Бродя по лондонским улицам, наш наблюдатель заметил бы в витринах книжных лавок старые литографии, которые навели бы его на мысль: если они и впрямь отражали реальность своего времени, то Англия действительно претерпела значительные перемены. Немногим более века минуло с тех пор, когда отличительным признаком английской жизни была ее жестокость. Судя по литографиям, простолюдины проводили время в почти что бесконечных драках, распутстве, пьянстве и травле собаками привязанных быков. Более того, наглядно изменился даже внешний облик людей.
Где теперь былые грузные ломовые извозчики, низколобые боксеры-чемпионы, дюжие матросы, у которых трещали на ягодицах швы полотняных брюк, и дебелые красотки с налитыми грудями, походившие на носовые фигуры кораблей адмирала Нельсона? Что было общего у этих людей со сдержанными, скромными, законопослушными англичанами сегодняшнего дня? И существует ли на самом деле то, что называется «национальной культурой»?

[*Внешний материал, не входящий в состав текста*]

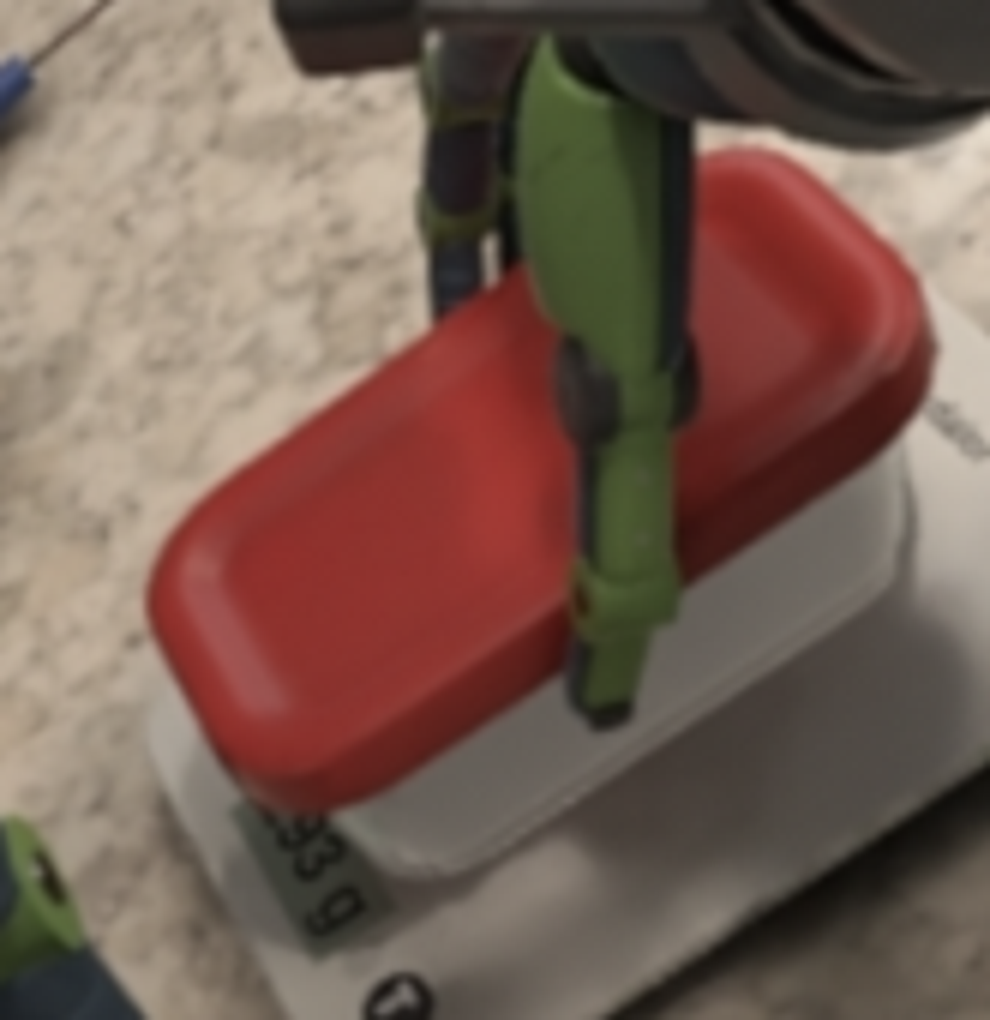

Это один из тех вопросов типа: что есть свобода воли или что есть личность, — в которых все аргументы остаются по одну сторону, а интуитивное знание — по другую. Нелегко найти связующую нить, пронизывающую английскую жизнь с шестнадцатого века и далее, но существование этой нити ощущается всеми англичанами, склонными задумываться над подобными предметами. Им кажется, что они понимают институты, пришедшие к ним из прошлого, — парламент, например, или воскресный отдых, или тончайшие градации классовой структуры — благодаря врожденному знанию, недоступному иностранцу. Соответствие параметрам национальной модели ощущается и в характере личности. Д. X. Лоуренс воспринимается как «очень английский», но так же воспринимается и Блейк; доктор Джонсон[3] и Г. К. Честертон[4] каким-то образом воспринимаются как явления одного порядка. Вера в то, что мы походим на своих предков — что Шекспир, скажем, больше походит на современного англичанина, чем на современного француза или немца, — может, и неразумна, но влияет на поведение самим своим существованием. Мифам, которым верят, свойственно сбываться, ибо они создают тип, «личность», в попытках походить на которые средний человек не пожалеет сил.

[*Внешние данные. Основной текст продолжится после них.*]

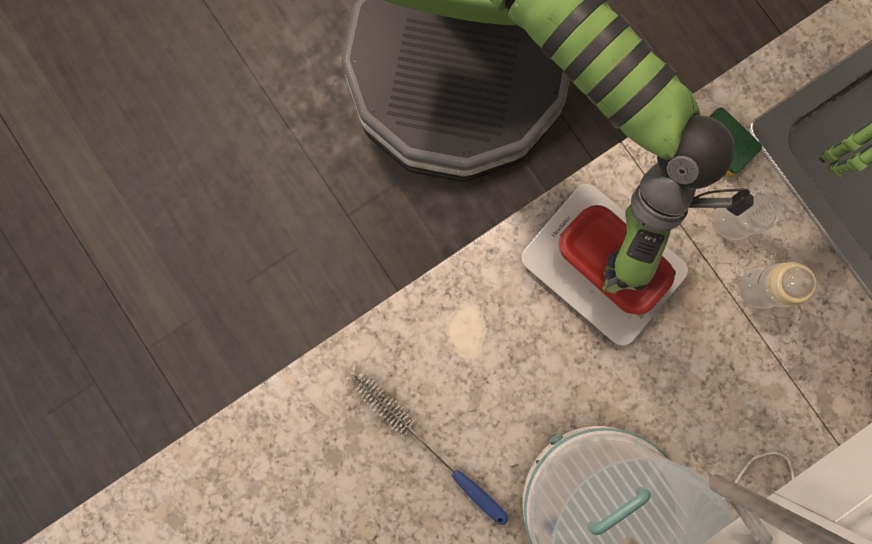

Трудные дни 1940 года ясно показали, что в Британии чувство национальной солидарности сильнее классовых антагонизмов. Будь утверждение, что «пролетариат не имеет родины», правдой, 1940 год был бы самым подходящим моментом доказать его. Однако именно в то время классовые чувства ушли на задний план, проявившись вновь лишь тогда, когда непосредственная угроза миновала. Более того, весьма вероятно, что бесстрастность, проявленная под бомбежками жителями английских городов, объяснялась отчасти наличием национальной модели «личности», то есть предвзятым представлением этих людей о самих себе. Согласно традициям, англичанин флегматичен, прозаичен, трудновозбудим, поскольку таким он себя видит; таким ему и свойственно становиться. Неприязнь к истерике и «шумихе», преклонение перед упрямством являются чуть ли не универсальными в Англии, захватывая всех, кроме интеллигенции. Миллионы англичан охотно воспринимают своим национальным символом бульдога — животное, отличающееся упрямством, уродством и непробиваемой глупостью. Англичане обладают поразительной готовностью признать, что иностранцы «умнее» их, и в то же время сочли бы нарушением законов божеских и природных, окажись Англия под властью чужестранцев. Наш воображаемый наблюдатель заметил бы, вероятно, что сонеты Уордсворта,[5] написанные во время наполеоновских войн, могли бы быть написаны во время этой. Он бы понял уже, что Англия родила больше поэтов и ученых-естественников, чем философов, богословов либо чистых теоретиков любого рода. И завершил бы свои наблюдения выводом, что преобладающими чертами английского характера, прослеживающимися в английской литературе со времен Шекспира, является глубочайший, чуть ли не рефлекторный патриотизм наряду с неспособностью логически мыслить.